E450: High-Pressure Rheological Study With Synchrotron X-Ray Diffraction

E450

High-Pressures Rheological Study with Synchrotron X-Ray Diffraction. H. Mao, J. Shu, R. J. Hemley (Center for High Pressure Research and Geophysical Laboratory, Carnegie Institution of Washington), A. K. Singh (Material Science Division, National Aeronautical Laboratory, INDIA)
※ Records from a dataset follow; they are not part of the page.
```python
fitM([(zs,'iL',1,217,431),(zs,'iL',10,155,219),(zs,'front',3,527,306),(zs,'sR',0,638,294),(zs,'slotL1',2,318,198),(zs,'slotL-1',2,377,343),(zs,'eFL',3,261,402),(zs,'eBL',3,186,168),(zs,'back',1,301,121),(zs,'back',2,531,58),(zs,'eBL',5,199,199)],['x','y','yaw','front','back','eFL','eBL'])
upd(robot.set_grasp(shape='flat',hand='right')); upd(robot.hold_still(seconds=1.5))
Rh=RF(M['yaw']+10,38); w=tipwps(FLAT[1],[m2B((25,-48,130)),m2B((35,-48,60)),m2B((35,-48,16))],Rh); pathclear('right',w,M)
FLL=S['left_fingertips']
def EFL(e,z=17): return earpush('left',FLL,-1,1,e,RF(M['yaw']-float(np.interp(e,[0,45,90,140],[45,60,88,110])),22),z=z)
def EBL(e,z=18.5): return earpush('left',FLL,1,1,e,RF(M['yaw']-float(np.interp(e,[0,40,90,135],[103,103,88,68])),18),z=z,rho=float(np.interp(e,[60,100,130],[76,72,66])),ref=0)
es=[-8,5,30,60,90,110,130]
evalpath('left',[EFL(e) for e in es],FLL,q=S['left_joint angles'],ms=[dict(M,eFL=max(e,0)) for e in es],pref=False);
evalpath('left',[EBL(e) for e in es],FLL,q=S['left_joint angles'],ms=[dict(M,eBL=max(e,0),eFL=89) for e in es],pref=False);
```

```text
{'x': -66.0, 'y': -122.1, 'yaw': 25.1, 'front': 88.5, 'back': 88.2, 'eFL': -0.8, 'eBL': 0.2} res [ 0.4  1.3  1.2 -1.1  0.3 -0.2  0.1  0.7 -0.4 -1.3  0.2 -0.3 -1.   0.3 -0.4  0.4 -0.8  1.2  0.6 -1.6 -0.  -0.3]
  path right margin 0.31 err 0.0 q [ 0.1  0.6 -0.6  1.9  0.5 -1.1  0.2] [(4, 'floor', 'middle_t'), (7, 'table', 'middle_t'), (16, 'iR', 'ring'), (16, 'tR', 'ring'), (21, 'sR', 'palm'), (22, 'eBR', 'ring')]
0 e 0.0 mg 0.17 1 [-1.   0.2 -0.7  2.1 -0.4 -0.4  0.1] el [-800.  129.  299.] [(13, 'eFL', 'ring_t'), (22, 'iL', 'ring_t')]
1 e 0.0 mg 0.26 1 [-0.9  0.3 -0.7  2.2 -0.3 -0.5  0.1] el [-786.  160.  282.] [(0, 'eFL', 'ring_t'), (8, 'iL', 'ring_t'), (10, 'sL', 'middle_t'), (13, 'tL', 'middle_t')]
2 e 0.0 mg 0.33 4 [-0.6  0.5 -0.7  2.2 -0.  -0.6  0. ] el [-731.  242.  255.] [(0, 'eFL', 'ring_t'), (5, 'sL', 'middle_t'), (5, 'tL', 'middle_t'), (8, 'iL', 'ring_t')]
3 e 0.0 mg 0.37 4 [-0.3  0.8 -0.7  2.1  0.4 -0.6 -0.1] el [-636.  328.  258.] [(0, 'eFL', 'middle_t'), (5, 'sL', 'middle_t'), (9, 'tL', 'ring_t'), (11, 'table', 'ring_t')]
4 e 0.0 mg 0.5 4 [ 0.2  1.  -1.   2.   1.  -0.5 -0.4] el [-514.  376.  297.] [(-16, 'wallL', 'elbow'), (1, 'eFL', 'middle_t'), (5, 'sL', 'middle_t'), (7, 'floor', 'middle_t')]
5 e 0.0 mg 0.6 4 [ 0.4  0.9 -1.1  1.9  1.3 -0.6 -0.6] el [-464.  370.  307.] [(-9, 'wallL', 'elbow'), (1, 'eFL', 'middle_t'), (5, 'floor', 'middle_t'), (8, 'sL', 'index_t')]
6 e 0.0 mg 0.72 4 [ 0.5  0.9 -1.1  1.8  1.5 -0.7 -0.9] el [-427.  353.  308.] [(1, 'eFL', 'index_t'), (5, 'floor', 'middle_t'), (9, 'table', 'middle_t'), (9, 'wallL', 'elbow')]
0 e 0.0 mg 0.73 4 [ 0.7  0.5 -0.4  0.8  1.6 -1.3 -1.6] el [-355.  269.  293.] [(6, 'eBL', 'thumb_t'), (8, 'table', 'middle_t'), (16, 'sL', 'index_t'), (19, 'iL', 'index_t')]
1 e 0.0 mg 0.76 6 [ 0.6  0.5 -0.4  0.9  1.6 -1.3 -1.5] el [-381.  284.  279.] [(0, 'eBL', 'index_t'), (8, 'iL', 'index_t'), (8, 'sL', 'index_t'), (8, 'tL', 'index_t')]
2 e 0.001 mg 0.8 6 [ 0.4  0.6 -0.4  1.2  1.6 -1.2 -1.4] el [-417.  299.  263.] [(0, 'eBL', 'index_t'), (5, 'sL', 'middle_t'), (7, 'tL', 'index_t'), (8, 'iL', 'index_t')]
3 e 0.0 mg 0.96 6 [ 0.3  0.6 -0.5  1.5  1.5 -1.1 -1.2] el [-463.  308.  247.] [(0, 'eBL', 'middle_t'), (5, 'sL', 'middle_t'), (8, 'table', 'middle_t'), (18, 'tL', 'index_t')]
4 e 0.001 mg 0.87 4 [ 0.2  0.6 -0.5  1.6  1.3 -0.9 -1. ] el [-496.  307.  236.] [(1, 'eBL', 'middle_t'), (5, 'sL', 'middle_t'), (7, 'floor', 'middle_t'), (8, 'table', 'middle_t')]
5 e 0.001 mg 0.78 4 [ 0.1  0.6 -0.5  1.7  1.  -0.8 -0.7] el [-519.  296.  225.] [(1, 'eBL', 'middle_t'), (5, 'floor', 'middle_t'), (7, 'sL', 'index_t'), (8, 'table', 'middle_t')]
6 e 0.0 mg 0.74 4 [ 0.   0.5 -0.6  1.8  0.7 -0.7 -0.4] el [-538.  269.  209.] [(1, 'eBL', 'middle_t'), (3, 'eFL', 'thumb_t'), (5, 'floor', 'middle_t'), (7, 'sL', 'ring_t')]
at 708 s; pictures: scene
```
Rheological properties of hcp-Fe, including its preferred crystallographic orientation, shear strength, and single-crystal elasticity tensor, have been studied as a function of pressure to 220 GPa with a novel x-ray diffraction method. We apply uniaxial stress on samples in a diamond cell and measure strains with energy dispersive x-ray diffraction (EDXD) at superconducting wiggler beamline of the National Synchrotron Light Source. X-ray transparent beryllium gasket provide access for the EDXD probe of the polycrystalline Fe sample in a full 180deg. of [phi], the angle between the unique stress axis (diamond-cell axis) and the vector of the diffraction planes. At each [phi], EDXD pattern for all crystallographic orientations (hkl) are obtained. Relative intensity of EDXD peaks as a function of [phi] reveals the preferred orientation of the polycrystalline sample. As the sample flows in the radial direction perpendicular to the uniaxial stress, the intensity of the 002 reflection of the hcp-Fe reaches a maximum at [phi] = 0deg. and a minimum at [phi] = 90deg., indicating the c-axis of hcp-Fe preferentially aligns with the maximum stress direction and the a-axis aligns with the maximum shear (flow) direction. The dependence of d-spacings as a function of [phi] and hkl provide information of strength and elasticity. By fitting the equation d_hkl to d_hkl = d_0hk1 [1 - F_hkl (1 - 3cos²f)], the parameter F _hkl is determined as a function of hkl . With additional constraints provided by hydrostatic x-ray diffraction data, the full elastic tensors can be determined. The elasticity tensor and acoustic anisotropy of the hcp-Fe show notable differences with recent theoretical predictions, the elastic wave velocities calculated from the experimental tensor show a much stronger anisotropy. In addition, the compressional wave velocity reaches a maximum at 45deg. rather than along the a or c axis. The surprising finding of a large body-diagonal elastic anisotropy points out the need to re-examine models for the seismic velocity anisotropy of the Earth inner core and to further improve the theoretical treatment of iron.